Возмездие | страница 93
Работу над «Климом Самгиным» он временно отложил и обратился к жанру, который он освоил как самый действенный — драматургия. Его герои обращались со сцены в битком набитый зал, монологи их раздавались на всю страну. Вернувшийся Буревестник вещал и пророчествовал с прежней, неиссякаемой силой убеждения. В пьесе «Достигаев и другие» один из героев — Бородатый Солдат, мужик с винтовкой («Человек с ружьём») — непримиримо заявляет:
— Мы капиталистов передушим и начнём всемирную братскую жизнь, как научает нас Ленин, мудрый человек!
Бородатый Солдат — новый облик Павла Власова и машиниста Нила из «Мещан». Это они ещё в самом начале века заявили во всеуслышание: «Хозяин в стране тот, кто работает!»

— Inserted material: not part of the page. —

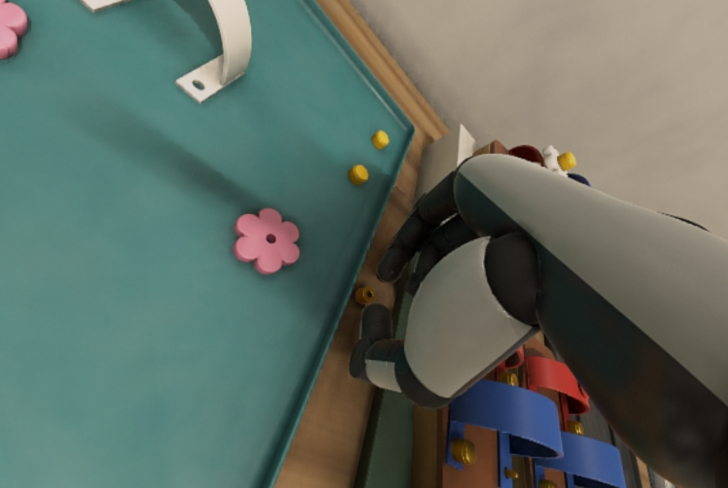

В пьесе «Сомов и другие» на сцену выведены те, кто противостоит настоящим Хозяевам земли русской. Эта человеческая шваль — величайшая беда России. Русскую революцию готовили Павел Власов (со своей матерью Ниловной), а на вершине власти потрясённая страна вдруг увидела Янкеля Свердлова и Лейбу Троцкого, их срамные хари, похожие на лобки ведьм. Россия под их безжалостным владычеством захлебнулась кровью. Однако «есть, есть Божий суд, наперсники разврата!». И явился «Грозный Судия» в облике несостоявшегося православного священника, воспитанника Тифлисской духовной семинарии. И началось долгожданное возмездие.
Действие пьесы «Сомов и другие» завершается тем, что появляются агенты ОГПУ и арестовывают всю ораву вредителей, ненавистников России.
Пока что угадываются мотивы первых судебных процессов вредителей: «Шахтинское дело», процесс «Промпартии».
Для самого решительного очищения время еще не настало…
В 1918 году, спустя неделю после зверского расстрела царской семьи, появился устрашающий декрет об антисемитизме. Населению Республики Советов запрещалось даже упоминать о тех, кто совершил такую кровавую расправу в ипатьевском подвале. Леденящее дыхание декрета ощущалось долго. Расстрельная пуля ожидала всякого, кто посмел бы косо глянуть на еврея.
Официального извещения об отмене страшного декрета не публиковалось. Однако его удавье влияние на обывателя понемногу ослабевало, а после падения Зиновьева и разгрома путча Троцкого как бы само собой сошло на нет.
Алексей Максимович, вернувшись на Родину, попал в обстановку, к которой требовалось приглядеться. Недавние захватчики, победительные, горделивые, надутые спесью, обильно осыпались с верхних этажей и столь же обильно концентрировались в подвальных помещениях большого государственного дома. Они находили себе места в разнообразных учреждениях культуры, в издательском мире, в системе высшего образования. Кроме того, проигравших с распростёртыми объятиями принимали такие привилегированные организации, как Общество старых большевиков и Общество бывших каторжан и ссыльных. Там постаревшие, потерявшие зубы троцкисты и зиновьевцы попрекали один другого в былом оппортунизме, скорбели о крушении своих кумиров, а все вместе исходили злобой к «корявому Оське», к уплывшей из их рук России и к русскому народу, не принявшему их руководство.